Nalagareng

Dalam dunia pewayangan Jawa, dikenal konsep tentang punakawan. Punakawan adalah para abdi, orang biasa yang menjadi teman perjalanan para ksatria (khususnya Pandawa dan keturunannya) tatkala mengembara untuk melakukan kebajikan. Tugas mereka adalah mengingatkan para ksatria agar selalu berjalan di jalan kebenaran yang digariskan oleh dewata.

Punakawan yang paling popular adalah 4 sekawan: Semar, Gareng, Petruk, dan Bagong. Mereka dikisahkan sebagai bapak dan anak. Semar adalah Ki Lurah Karang Tumaritis, di dampingi ketiga anaknya.

Bila dikaitkan dengan upaya Sunan Kalijaga dalam penyebaran Islam di Jawa dengan menggunakan wayang kulit, karakter keempat punakawan bisa jadi merupakan analogi manusia secara umum. Menurut saya seperti ini penggambarannya.

Semar

Semar Badranaya

Digambarkan sebagai orang tua berambut putih, berbadan tambun, dengan kebijaksanaan yang luar biasa. Jarinya selalu menunjuk, diacung-acungkan kalau berjalan. Ia dititahkan oleh dewa untuk mengasuh para ksatria, dan menjadi penasihat bagi sang raja Prabu Yudistira.

Semar adalah figur ulama, yang menjadi pendamping umara’ dalam menjalankan roda pemerintahan. Tugas ulama adalah memberikan wawasan kepada umara’, bahkan harus berani mengoreksi bila mereka keliru.

Gareng

Tokoh ini adalah penggambaran yang buruk tentang fisik manusia, namun di dalamnya adalah manusia yang utuh.

Nalagareng

Gareng adalah figur buruk rupa, badan kecil pendek, matanya juling, tangannya ”cekot”, dan kakinya pendek sebelah.Lidahnya pun kelu dan tidak bisa berbicara lancar dan benar.

Gareng akan selalu bertindak benar, karena mata yang juling mengingatkan untuk hanya melihat yang halal, tangan yang cekot tidak bisa dipakai untuk mencuri, kaki yang pincang menghambat untuk bepergian ke tempat maksiat, serta lidah yang kelu tidak mungkin dipergunakan menipu dan berghibah.

Petruk

Para dalang biasanya menggunakan tokoh Petruk untuk menyindir kondisi jaman, namun tidak membuat orang sakit hati karena ia seorang yang humoris dan berwajah manis. Petruk digambarkan cerdas dan pandai berdiskusi. Dalam lakon pewayangan, Petruk ini sering melugaskan ungkapan Semar yang kadangkala terlalu filosofis.
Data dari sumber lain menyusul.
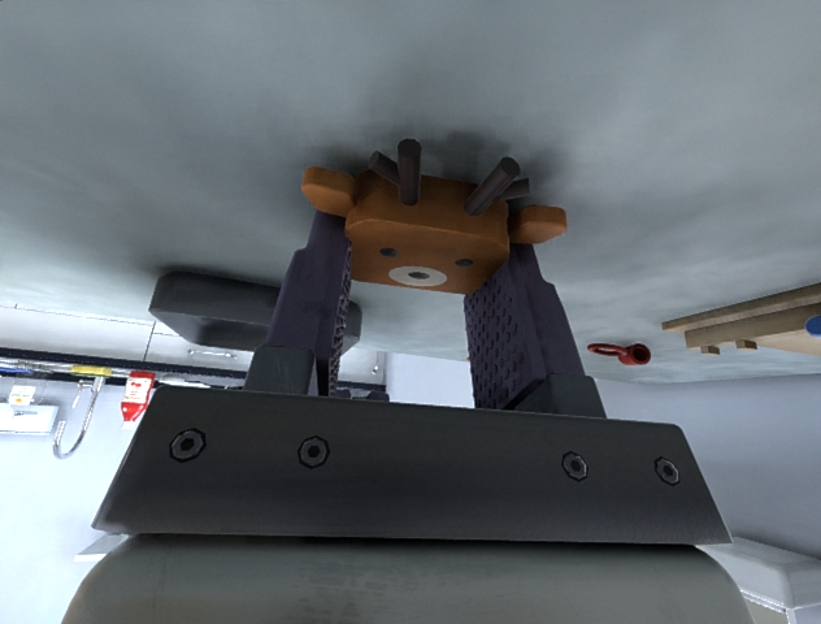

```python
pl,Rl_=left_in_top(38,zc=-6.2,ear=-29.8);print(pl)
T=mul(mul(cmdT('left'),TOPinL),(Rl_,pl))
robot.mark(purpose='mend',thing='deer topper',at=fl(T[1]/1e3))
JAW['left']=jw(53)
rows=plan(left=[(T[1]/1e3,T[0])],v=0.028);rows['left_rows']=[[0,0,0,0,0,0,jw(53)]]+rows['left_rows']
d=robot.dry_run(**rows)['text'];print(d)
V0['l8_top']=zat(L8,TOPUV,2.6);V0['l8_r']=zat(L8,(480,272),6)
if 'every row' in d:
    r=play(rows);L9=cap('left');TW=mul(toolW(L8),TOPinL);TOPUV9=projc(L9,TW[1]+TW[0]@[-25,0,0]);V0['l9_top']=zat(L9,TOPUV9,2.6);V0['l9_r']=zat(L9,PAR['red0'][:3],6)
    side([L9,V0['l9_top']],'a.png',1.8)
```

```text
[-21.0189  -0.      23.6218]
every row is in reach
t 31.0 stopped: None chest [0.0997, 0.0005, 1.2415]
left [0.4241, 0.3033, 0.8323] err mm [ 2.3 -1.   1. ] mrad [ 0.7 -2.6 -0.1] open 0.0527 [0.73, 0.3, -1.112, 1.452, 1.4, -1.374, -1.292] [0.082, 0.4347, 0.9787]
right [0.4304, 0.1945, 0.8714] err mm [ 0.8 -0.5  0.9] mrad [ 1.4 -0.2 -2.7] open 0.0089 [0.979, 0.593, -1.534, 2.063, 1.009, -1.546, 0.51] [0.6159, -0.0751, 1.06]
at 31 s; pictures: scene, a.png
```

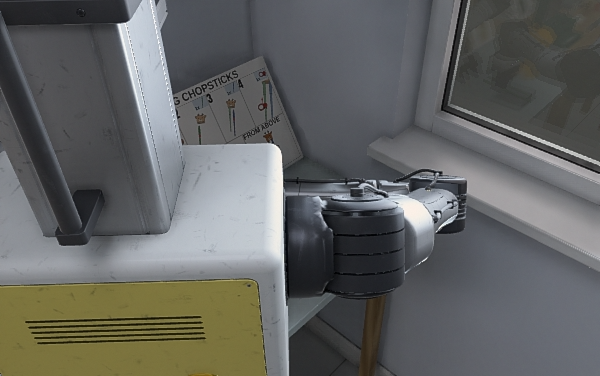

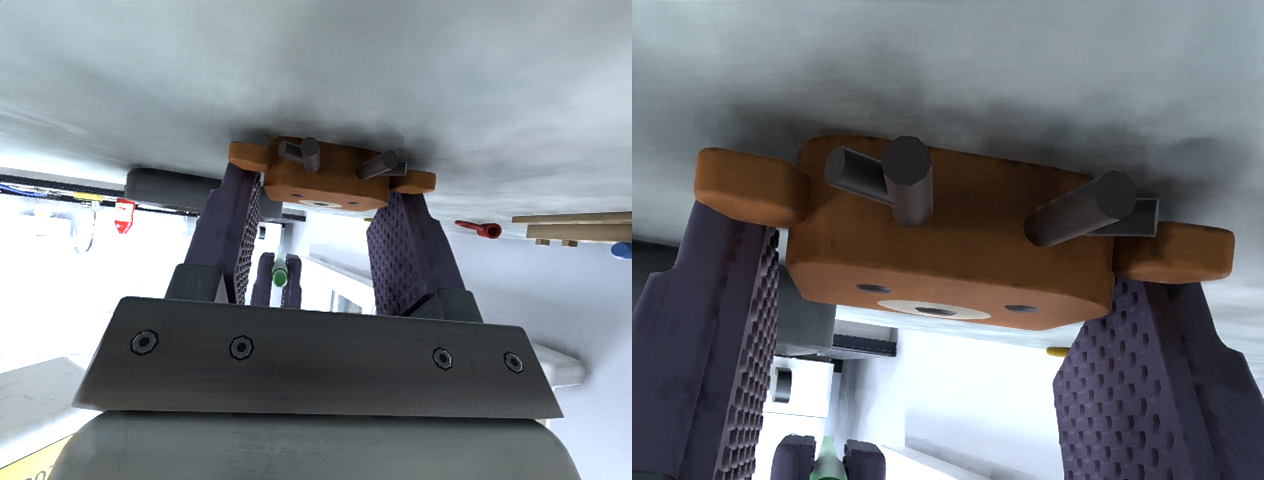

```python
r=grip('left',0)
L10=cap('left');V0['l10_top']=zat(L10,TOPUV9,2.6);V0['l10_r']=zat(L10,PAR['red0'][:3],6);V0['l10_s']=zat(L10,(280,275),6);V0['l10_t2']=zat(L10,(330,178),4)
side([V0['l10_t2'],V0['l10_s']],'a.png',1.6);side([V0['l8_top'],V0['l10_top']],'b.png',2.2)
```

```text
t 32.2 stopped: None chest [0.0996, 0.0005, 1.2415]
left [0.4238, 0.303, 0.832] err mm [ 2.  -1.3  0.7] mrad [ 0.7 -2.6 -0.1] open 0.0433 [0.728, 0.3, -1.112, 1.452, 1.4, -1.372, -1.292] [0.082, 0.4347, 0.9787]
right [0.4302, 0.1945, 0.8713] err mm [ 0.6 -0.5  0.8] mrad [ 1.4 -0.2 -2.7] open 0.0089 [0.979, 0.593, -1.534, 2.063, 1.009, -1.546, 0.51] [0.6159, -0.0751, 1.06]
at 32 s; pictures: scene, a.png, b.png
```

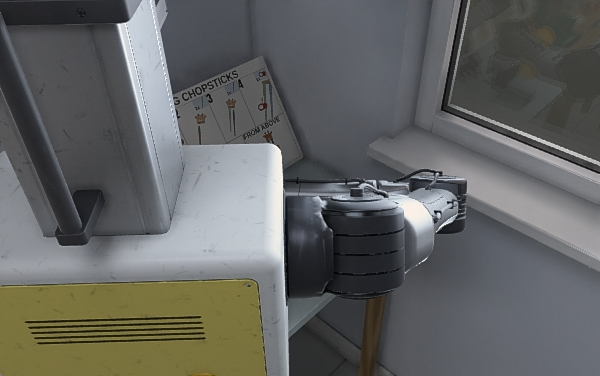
Petruk mengingatkan saya pada peran karikatur di media masa sebagai kontrol sosial. Cerdas, mengritik, namun humoris tanpa menyudutkan. Orang-orang semacam Petruk selalu ada, dan jangan diabaikan karena mereka jeli dalam menterjemahkan berbagai kondisi sosial, politik, dan budaya.

Bagong

Sebagai “anak bawang” Bagong menampilkan sosok yang kekanak-kanakan dalam bersikap. Ia seperti kebalikan Petruk yang cerdas dan kompleks. Matanya lebar menampakkan kenaifan, dan bila berbicara suka “nyeletuk” dengan pertanyaan bodoh tetapi benar. Badannya tambun mirip Semar, tetapi lebih pendek.

Bagong adalah sisi naif kehidupan. Ketika semua orang berpikir kompleks, terlalu kompleks dan tidak menemukan pemecahan, sisi Bagong kadangkala menyelamatkan. Bagong adalah wujud kegembiraan kanak-kanak setiap manusia.

Bila Semar selalu berpikir arif, Gareng selalu tergagap dalam berbicara, Petruk menjadi alat sang dalang untuk menyampaikan pikirannya tentang kondisi aktual. Tiba-tiba Bagong menyeletuk:”Lho, lha sebenarnya kenapa ya orang itu kok rebutan kursi? Mbok ya bawa kursi sendiri-sendiri dari rumah!” Keempat punakawan adalah kesatuan ciri manusia secara universal.

Namun demikian, saya paling mengagumi satire tokoh Nalagareng yang serba cacat, karena Allah memang tidak pernah menciptakan manusia secara sempurna. Kecacatan kita – apapun itu – sebenarnya adalah peringatan bagi manusia untuk selalu melakukan perbuatan yang benar.